Dieu est un DJ de Falk Richter, traduction d’Anne Monfort, mise en scène de Patrice Bigel
Dieu est un DJ de Falk Richter, traduction d’Anne Monfort, mise en scène de Patrice Bigel
Un jeune couple, moderne, charmant, intéressant. Lui a voyagé, il raconte la Vallée de la mort, les couleurs, la chaleur, une autostoppeuse un peu punk, un peu droguée embarquée à une station service, du vrai cinéma. Et, au fait, ne serait-ce pas justement un souvenir de cinéma ? Elle, a été présentatrice-vedette de la télévision, quelque chose comme journaliste star ou reine du divertissement. À moins qu’elle n’ait été qu’une marionnette de téléréalité sur une chaîne perdue au fin fond du paysage télévisuel. Allez savoir, ils sont tellement normaux, tellement sympathiques. Et nous, nous sommes leur public, leur jouet, car ils ont décidé de faire de leur vie, «une œuvre d’art ». Toute leur vie sera donc captée et diffusée pour nous minute par minute, et l’on sait le prix d’une minute de publicité aux heures de grande écoute. Tout est à vendre, surtout ce qui marche bien: les moments où ils font la cuisine, le lit…
Dans cette pièce (1998), « J’essaie, dit l’auteur, d’être comme un sismographe qui enregistre ou capte la réalité du monde vécu, la façon de penser, de sentir, de communiquer dans notre société. » Il a senti l’ébranlement à son début : l’image fait trembler le réel. Tout passe par la communication électronique. Le problème ou plutôt le double problème : le réel peut revenir avec son poids de saleté, et le virtuel peut être renvoyé d’un coup de télécommande au fond d’une mémoire morte. C’est le risque.
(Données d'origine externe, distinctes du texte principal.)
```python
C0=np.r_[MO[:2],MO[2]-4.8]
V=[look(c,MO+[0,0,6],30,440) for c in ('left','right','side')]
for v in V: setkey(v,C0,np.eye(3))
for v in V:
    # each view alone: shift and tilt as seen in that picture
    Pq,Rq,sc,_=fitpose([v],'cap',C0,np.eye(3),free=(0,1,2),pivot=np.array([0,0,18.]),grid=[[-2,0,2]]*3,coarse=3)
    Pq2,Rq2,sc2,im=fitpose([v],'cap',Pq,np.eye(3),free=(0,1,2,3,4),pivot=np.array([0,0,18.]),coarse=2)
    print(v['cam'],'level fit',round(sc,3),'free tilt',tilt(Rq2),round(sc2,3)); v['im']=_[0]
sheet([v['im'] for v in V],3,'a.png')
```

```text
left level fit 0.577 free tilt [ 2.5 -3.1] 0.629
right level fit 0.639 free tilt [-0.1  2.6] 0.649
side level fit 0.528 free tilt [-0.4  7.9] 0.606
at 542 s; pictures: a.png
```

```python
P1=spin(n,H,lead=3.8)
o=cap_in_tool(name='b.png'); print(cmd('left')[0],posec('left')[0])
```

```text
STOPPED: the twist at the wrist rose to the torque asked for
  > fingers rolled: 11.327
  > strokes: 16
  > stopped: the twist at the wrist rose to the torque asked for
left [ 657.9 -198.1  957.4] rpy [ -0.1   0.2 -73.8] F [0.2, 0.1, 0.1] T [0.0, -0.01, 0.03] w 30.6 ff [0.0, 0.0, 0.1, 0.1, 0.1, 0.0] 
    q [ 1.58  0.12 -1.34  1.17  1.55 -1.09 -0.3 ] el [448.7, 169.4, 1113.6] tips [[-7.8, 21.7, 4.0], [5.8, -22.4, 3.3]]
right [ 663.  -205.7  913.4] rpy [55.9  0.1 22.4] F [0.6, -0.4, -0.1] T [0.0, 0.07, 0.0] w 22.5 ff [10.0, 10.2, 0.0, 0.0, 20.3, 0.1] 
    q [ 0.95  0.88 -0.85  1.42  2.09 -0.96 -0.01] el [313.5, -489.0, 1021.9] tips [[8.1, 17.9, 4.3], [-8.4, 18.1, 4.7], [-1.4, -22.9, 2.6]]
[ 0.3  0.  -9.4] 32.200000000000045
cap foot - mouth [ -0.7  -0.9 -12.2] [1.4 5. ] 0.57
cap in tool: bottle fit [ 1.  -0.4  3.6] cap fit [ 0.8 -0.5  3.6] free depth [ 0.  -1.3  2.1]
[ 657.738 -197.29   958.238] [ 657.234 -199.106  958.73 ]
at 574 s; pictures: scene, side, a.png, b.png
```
Mais nous, les vivants, nous assistons à l’expérience en direct. Petits dérapages, changements de rythme, cassures, reprises : le metteur en scène met les personnages aux prises avec des dangers minuscules et révélateurs. À la voir, Elle, changer constamment de robe (costumes d’Agnès Chaigneau, toujours un peu rétro, décalés et justes), on sent sa fébrilité, sa fragilité, son angoisse d’être toujours celle qu’il faut être : moderne, charmante, intéressante… Et Lui court, de façon aléatoire, à la table de mixage, saisi du besoin d’une musique bouche-trou. Ou peut-être même pas : simple agitation moderne, charmante, intéressante…
On reconnaît ici la patte de Patrice Bigel, à l’extrême précision de tous les éléments, en particulier sonores. Et le public a la chance d’être à la bonne place, de pouvoir rire de ce miroir déformant qui lui est tendu. Jusqu’au moment où une déferlante d’humanité -ils pourraient avoir un enfant- tombe sur le couple. Alors survient un vrai moment poétique, une vraie émotion.
De Falk Richter, on a vu récemment un spectacle à grande échelle I am l’Europe (voir Le Théâtre du blog) à l’Odéon-Ateliers Berthier et une pièce: À Deux heures du matin, mise en scène par René Loyon qui pourrait relever comme Dieu est un DJ, du théâtre de chambre. L’expression fait penser à Strindberg qui y déloge les névroses familiales et sociales. Falk Richter y ajoute la névrose centrale : la confusion « moderne », en plein corps « augmenté », de l’être et du virtuel.
Ici, il isole dans des chambres d’hôtel difficiles à distinguer de leurs bureaux design, ces êtres dont la vie privée est mangée par un productivisme capitaliste devenu fou. Lumières pop d’une gaîté forcée, gestuelle fébrile et mécanisée et soudain une femme qui, dans un monologue ardent, se cherche à travers tout ce qu’elle n’est pas… La pièce sera-t-elle reprise ? Ce serait dommage qu’elle ne le soit pas. Dommage aussi que la compagnie de Patrice Bigel La Rumeur perde une grande partie des aides publiques, «parce qu’on n’est pas subventionné à vie» mais aussi et surtout, parce qu’elle n’entre sans doute pas dans un circuit qu’il faut bien appeler marchand. La valeur d’un œuvre tient-elle à son prix de vente ? Le genre de questions que pose Falk Richter et qu’il faut entendre.
Christine Friedel
La pièce a été jouée en octobre à l’Usine Hollander, Choisy-Le-Roi (Val-de-Marne). T. : 01 46 82 19 63. Et le sera à nouveau du 8 au 24 novembre.